My group’s recent work introduces a guaranteed reachable set of a partially unknown system as the set of all states reachable for every system consistent with partial knowledge about new system dynamics. Underapproximating the guaranteed reachable set by exploiting the knowledge of the system’s reachable set prior to the adverse event and/or partial knowledge of the new system dynamics allows us to quickly determine tasks that the system can certifiably reach, even before we know how to reach them. In order to determine how to reach them, the system necessarily needs to learn at least a model of the local system dynamics. Our previous work on myopic control aims to continually relearn local system dynamics by applying short-time “test inputs”. Using this method, we have shown that even a significantly damaged aircraft can remain in the air. The following video, made by Steven Carr from UT Austin, shows a high-fidelity simulation of a Boeing 747-200 which lost 33% of its right wing, controlled using myopic control.

 

Role of Side Information in Learning

Controlling a system in an unknown environment inevitably requires learning about the environment and the system’s interaction with it. Learning and operating in an entirely unknown environment is time-consuming and risky. However, systems rarely operate in environments that are entirely unknown. They often have access to some information collected by previous missions in the same or a similar environment, information collected by agents on parallel and complementary missions, or information about physical laws of the environment. My group’s work exploits this information to learn quicker and subsequently plan better.

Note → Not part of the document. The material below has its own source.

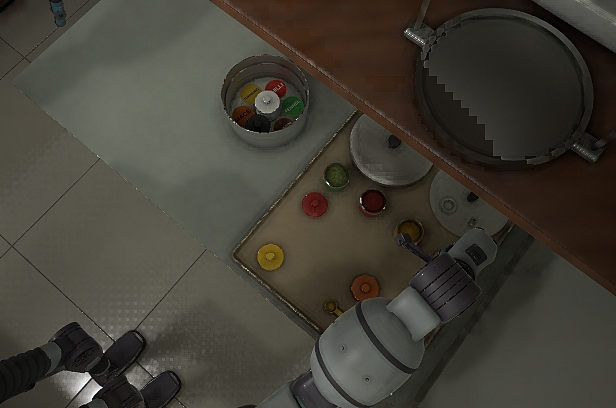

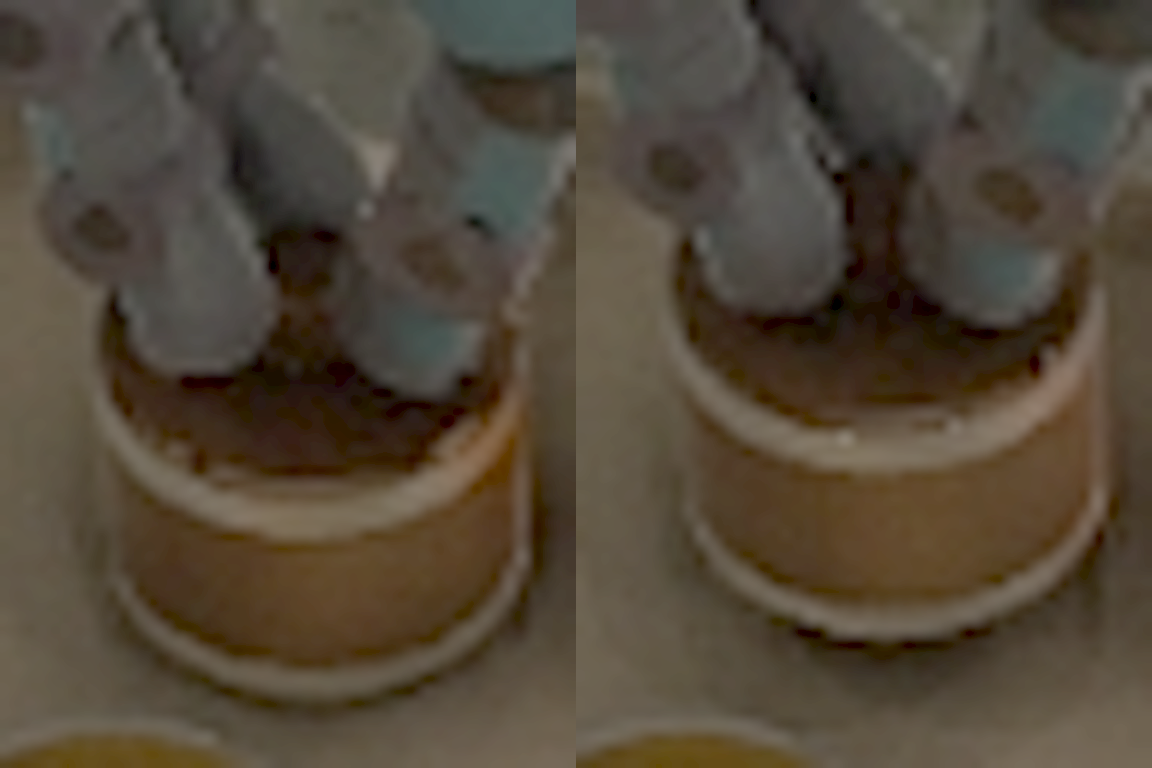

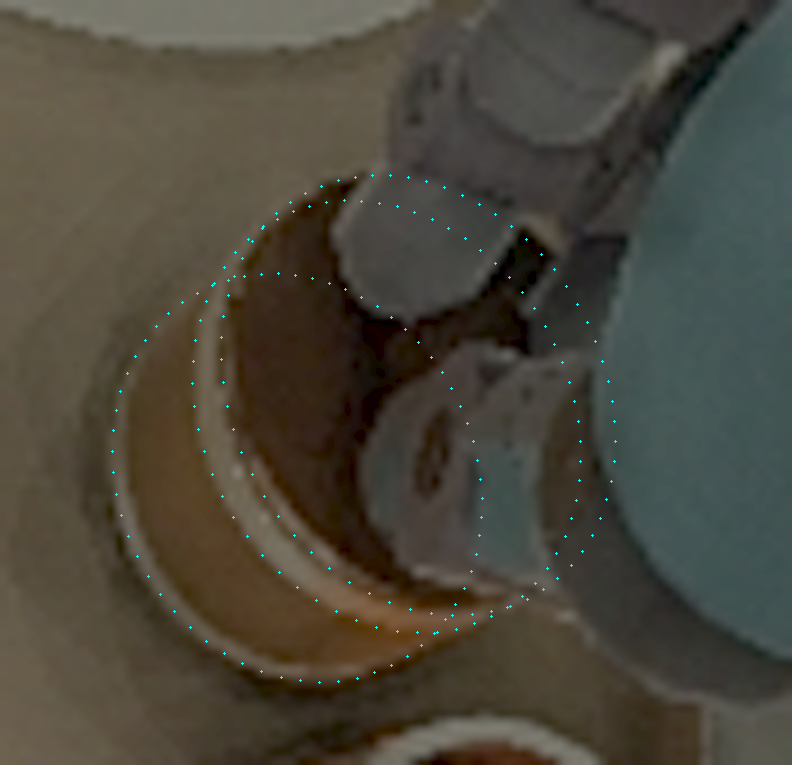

Our work in this area spans across domains: one recent line of work seeks to optimally plan a fast and reliable routes for vehicles or public transit passengers, given a priori joint probability distributions on travel times between stops and online data from all transit vehicles. Another focuses on optimally planning a control strategy of an extraterrestrial rover based on information collected from an orbiter prior to the mission and real-time sensor data. The video below, made by LEADCAT’s Pranay Thangeda, illustrates the difference in online learning of system dynamics between an agent that learns solely from the outcomes of its actions and an agent that also collects and uses side information about similarity between dynamics in different areas.

 

Behavior Inference, Supervision, and Deception

To ensure success in a hostile environment, an agent being observed may want to hide its true intentions from the observer for as long as possible. Inversely, an agent observing an adversary needs to infer its important behavioral features and uncover possible deception. My current work deals with both sides of this problem. On one hand, I have been exploring methods that agents can use to seem as unpredictable as possible while ultimately satisfying their objective or, alternatively, seem to follow a particular “decoy” policy as closely as possible while also proceeding to their objective. The resulting algorithms often match the human intuition of deceptive behaviors, and have been shown to successfully fool autonomous adversaries about the agent’s intention.

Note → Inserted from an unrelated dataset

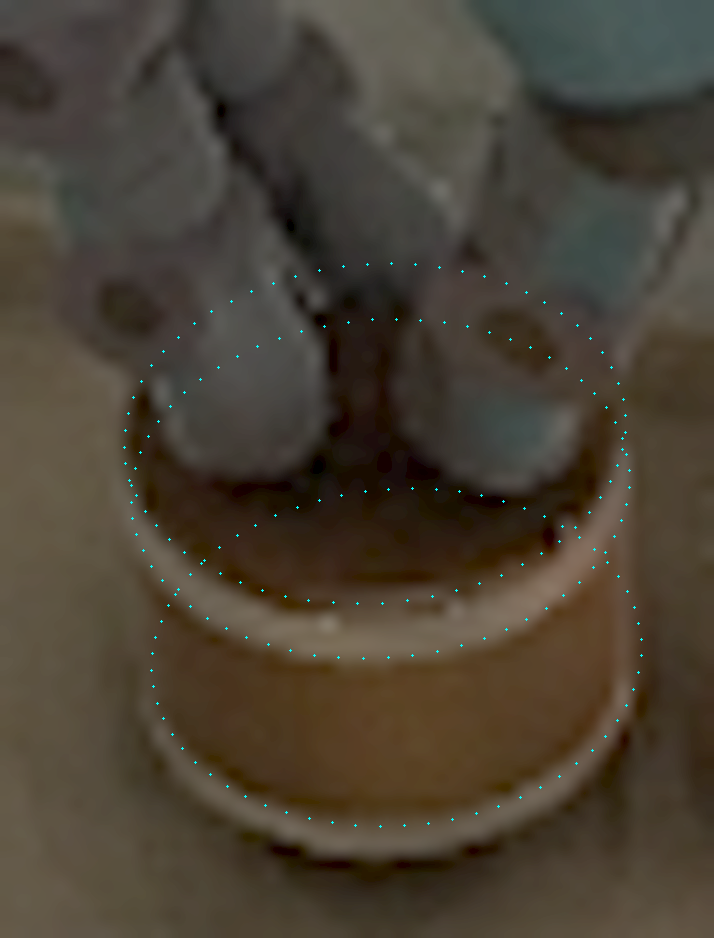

Along with work on (counter)deceptive policies, we introduced the notion of counterdeceptive environment design, i.e., placement of environmental features in a way that makes it easy to uncover the adversary’s true intentions. Investigating optimal environment design spawns interesting optimization questions: motivated by a geometry-inspired simplification, one of our recent papers interprets the challenge as a classical p-dispersion optimization problem. Our novel numerical solution, motivated by physics, is the first to systematically deal with nonconvex environments in a computationally feasible manner, exceeding the best known results from previous work.